The SWD and Sabah Park Rangers found 19 rotting carcasses on Pulau Tiga, just a couple of hours’ boat ride away from the Philippines.

“We highly suspect that these turtles were meant to be smuggled out alive by sea to a foreign country but due to the constant sea patrols by MMEA (Malaysian Maritime Enforcement Agency) and Marine Police, they failed to do so.

“This Island is very strategically located for smugglers as it is the closest island to the Philippines and is uninhabited,” said Niun.

He lamented: “If they had passed the information to us earlier, then maybe we could have acted fast enough to catch the culprits”.

SWD director William Baya meanwhile, called on the people to contact the department’s 24 hour hotline number at 012-8019289 to report any kind of information that could assist in the investigation on the case, as well as future cases.

Niun described the latest case as “very similar” to last year’s discovery of 50 decomposing carcasses by a Universiti Malaysia Sabah lecturer.

Niun said the island’s proximity to neighbouring Philippines may be the reason why it was deemed a suitable location by turtle smugglers to hide their “smuggling items” before taking them out.

“Pulau Tiga is an Island located at the northern side of Balambangan-Banggi channel, north of Kudat and about two hours by speedboat from Karakit, the main town on Banggi Island.

He, however, expressed sadness that some villagers knew of the activity but failed to notify the relevant authority soon.

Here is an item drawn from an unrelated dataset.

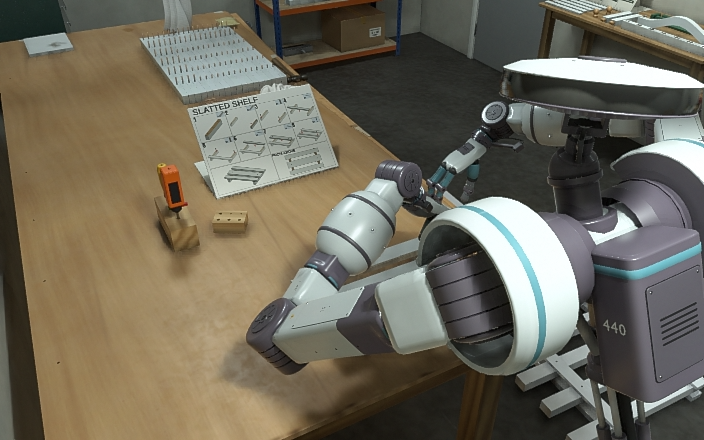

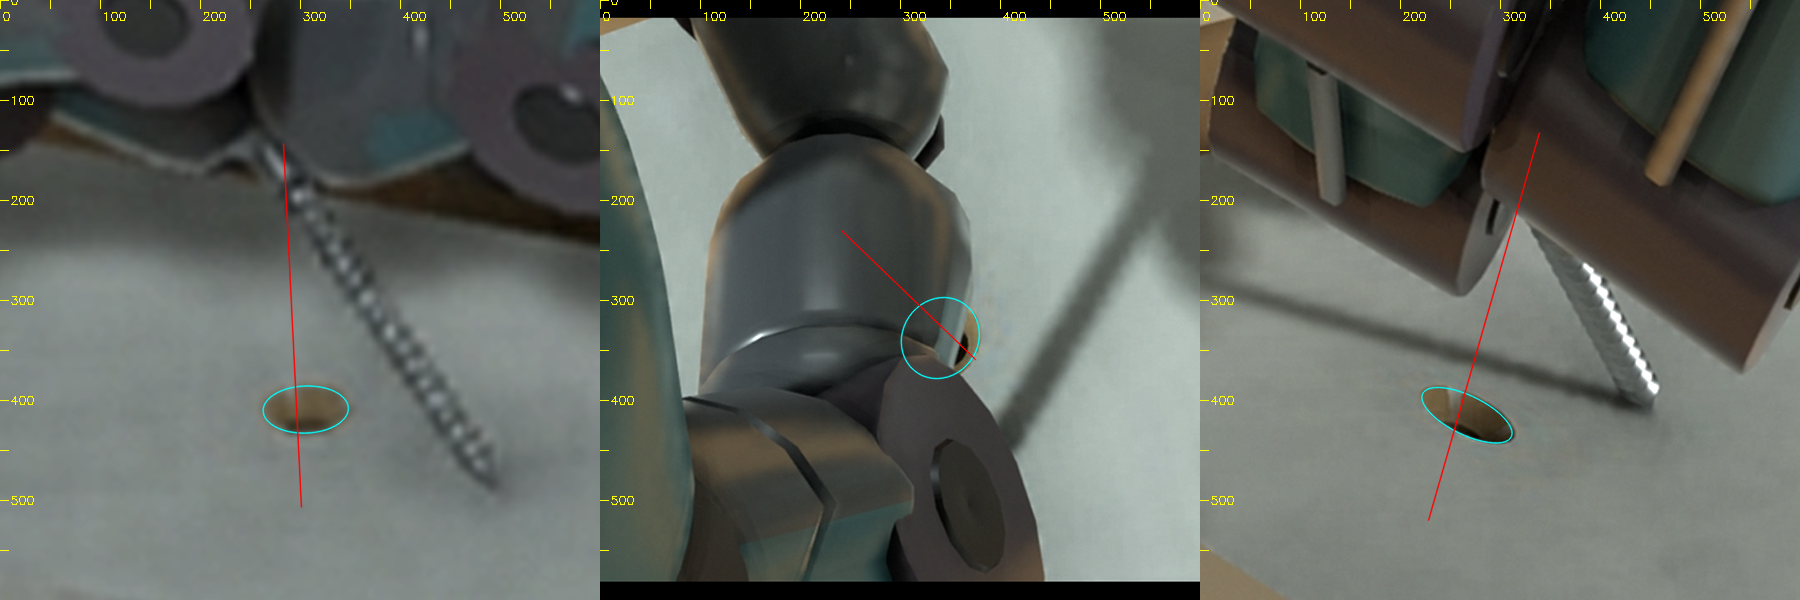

Meanwhile Baya described the incident as a “tragedy”.

“Since the area is within the Eastern Sabah Security Zone (Esszone), which comes under the control of the Eastern Sabah Security Command (Esscom), we hope to work more closely with  MMEA, Marine Police and other relevant agencies to monitor and patrol these area and  to catch these culprits who are responsible for this heinous crime,” said Baya.

He added that the area where the carcasses were found was within the proposed Tun Mustapha Marine Park, measuring almost a million hectares.


Rangers from Sabah Wildlife Department and Sabah Parks inspecting the 19 carcasses found on Pulau Tiga, off Kudat. — Photo courtesy of Sabah Wildlife Department

“It harbours one of the richest marine flora and fauna complexes in the world and is also home to more than 80,000 coastal dwellers that depend on a healthy and sustainable supply of marine resources.”

Currently, the carcasses have been brought to the headquarters here for full post-mortem.

“Though most of the carcasses are in a very decomposed state, we still hope some light can be shed on the cause of these turtles’ death, thus assisting in the investigation,” said Baya.

Under  the Wildlife Conservation Enactment 1997, Section 1 Schedule 1,  the Green Turtle is a “Fully Protected Species” and any person convicted for hunting this species can face up to five years’ jail or a fine of RM50,000, or both.